Tuesday, March 24, 2009

Frida can't paint.

Talking with Natalie last week, I said something really fast that I've been feeling for a while, and it felt good getting out. I said Frida Kahlo was a horrible painter.

It was at the most recent retrospective of her work at the Philadelphia Museum that I really started questioning things. I caught it on its last day and the show was packed, everyone with there audio tour headset clamoring for position near the next work the show's curators deemed important enough to talk about. And it was a bit of a pilgrimage for me. I've known Frida's work for so long and have yet to get tired of the blunt force trauma you can get from fully immersing yourself in her painful all-life-is-sorrow world. I've seen the majority of her paintings before in past exhibitions, back to the huge Latin American survey MOMA had in the early 90's, and the idea of seeing the "real" paintings was still important to me.

Until I saw them.

I was the overcome by the feeling that the actual paintings on the museum wall were not showing me any more than what I could see in the multitude of reproductions, artspeak for pictures of paintings, that have fed me for the majority of my life. In investing so much in the symbolic language that Frida called her own, and in the circumstances from where it came to be, I paradoxicly found myself distanced from the actual paintings themselves. And at that distance they began to seem crude and dry, as if the juice had been sqeezed and all that remained was the disgarded husk.
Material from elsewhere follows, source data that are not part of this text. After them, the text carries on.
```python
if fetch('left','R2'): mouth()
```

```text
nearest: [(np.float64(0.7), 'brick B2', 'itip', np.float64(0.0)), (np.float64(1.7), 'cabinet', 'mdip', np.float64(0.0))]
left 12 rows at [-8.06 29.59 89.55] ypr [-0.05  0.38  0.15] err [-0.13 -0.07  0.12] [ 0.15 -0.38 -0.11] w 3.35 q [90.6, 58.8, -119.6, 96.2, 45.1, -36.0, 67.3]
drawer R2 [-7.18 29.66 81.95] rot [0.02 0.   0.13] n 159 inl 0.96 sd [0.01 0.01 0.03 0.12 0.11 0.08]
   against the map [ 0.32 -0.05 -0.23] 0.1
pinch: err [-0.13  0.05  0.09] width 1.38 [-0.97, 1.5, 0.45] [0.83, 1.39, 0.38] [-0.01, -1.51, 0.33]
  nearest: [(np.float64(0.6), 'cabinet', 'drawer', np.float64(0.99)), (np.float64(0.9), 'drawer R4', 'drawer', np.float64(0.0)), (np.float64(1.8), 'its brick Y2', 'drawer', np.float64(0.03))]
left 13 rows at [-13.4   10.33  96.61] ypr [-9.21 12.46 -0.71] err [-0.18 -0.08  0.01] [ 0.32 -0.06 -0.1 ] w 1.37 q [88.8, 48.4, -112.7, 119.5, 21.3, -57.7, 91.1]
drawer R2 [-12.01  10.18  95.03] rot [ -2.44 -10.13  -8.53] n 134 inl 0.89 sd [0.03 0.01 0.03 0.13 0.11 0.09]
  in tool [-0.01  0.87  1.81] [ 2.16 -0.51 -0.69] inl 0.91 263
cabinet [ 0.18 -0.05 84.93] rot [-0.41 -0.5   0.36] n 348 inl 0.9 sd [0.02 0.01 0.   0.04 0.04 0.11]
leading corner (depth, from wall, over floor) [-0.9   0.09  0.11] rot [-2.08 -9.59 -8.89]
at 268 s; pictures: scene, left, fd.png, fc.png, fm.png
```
Now for my credentials: it's arguable that the work of Frida Kahlo was the prominent influence in myself becoming an artist, a.k.a. crazy and broke. Her work showed me the power of self-directed crazy at work; the exorcism of personal monsters that become inseparable from their host, exposing, owning, accepting, and ultimately using your monsters like a pimp whoring out his bitches.
Now, maturity has brought me the understanding that there was no redemption in her actions; as opposed to what that slop-filled melodramatic faux-biopic a few years back would lead you to believe. Those who knew her usually describe her as full of life, as a feisty spitfire, defiant in the face of all that befell her (and trust me, it was a lot).
But it all just adds up to the sad-clown syndrome for me. A brave face, elaborate costuming, a put-on bravada, all to conceal a lot of pain and fear that stayed with her all the way to her death; her last painting, a still-life where a watermelon half has the words "Viva la Vida" scrawled in its juicy pink flesh, has as much death as it does the life it so brazenly celebrates; the melon's pulp a clear reference to Frida's own vulnerable insides which was so often violated, both by accident and the frequent medical procedure. Being her last painting, its message has been taken as her epitaph, her motto that supported her through all her miseries. But I never felt comfortable with its inherent optimism. To Frida, life will go on a long time without her, and it will be filled with the same pain, and blood, and dead things that she knew intimately in her own. And it is this level of honesty that I have designated as the pinnacle of modern artistic achievement, for me anyway.

So, what the hell does all this have to do with Frida's painting ability? Well, nothing, and that's the point here. Frida Kahlo and the images she produced were so much more than the physicality of the work. It ultimately doesn't matter that the majority of her painting are flat and as visually predictable as a paint-by-numbers. Her greatest painting influences were Mexican retablo painters and her twice-married husband Diego Rivera, and her style combined the flat design-based visual architecture of Rivera's mural work with the awkward naiveté of the religious folk paintings. In both practices, paint is secondary. Frida used it to fill the spaces between what was going on in her psyche.

And that's ok with me.

In fact, it's possably the greatest testament to her work, to the world she created, where she cast herself as the tragic heroine whose sole purpose was to be subjected to all the sorrows that life can bring, and to endure. Nothing more.

It only took me almost 20 years to realize that the paintings themselve were only a supporting character in her play.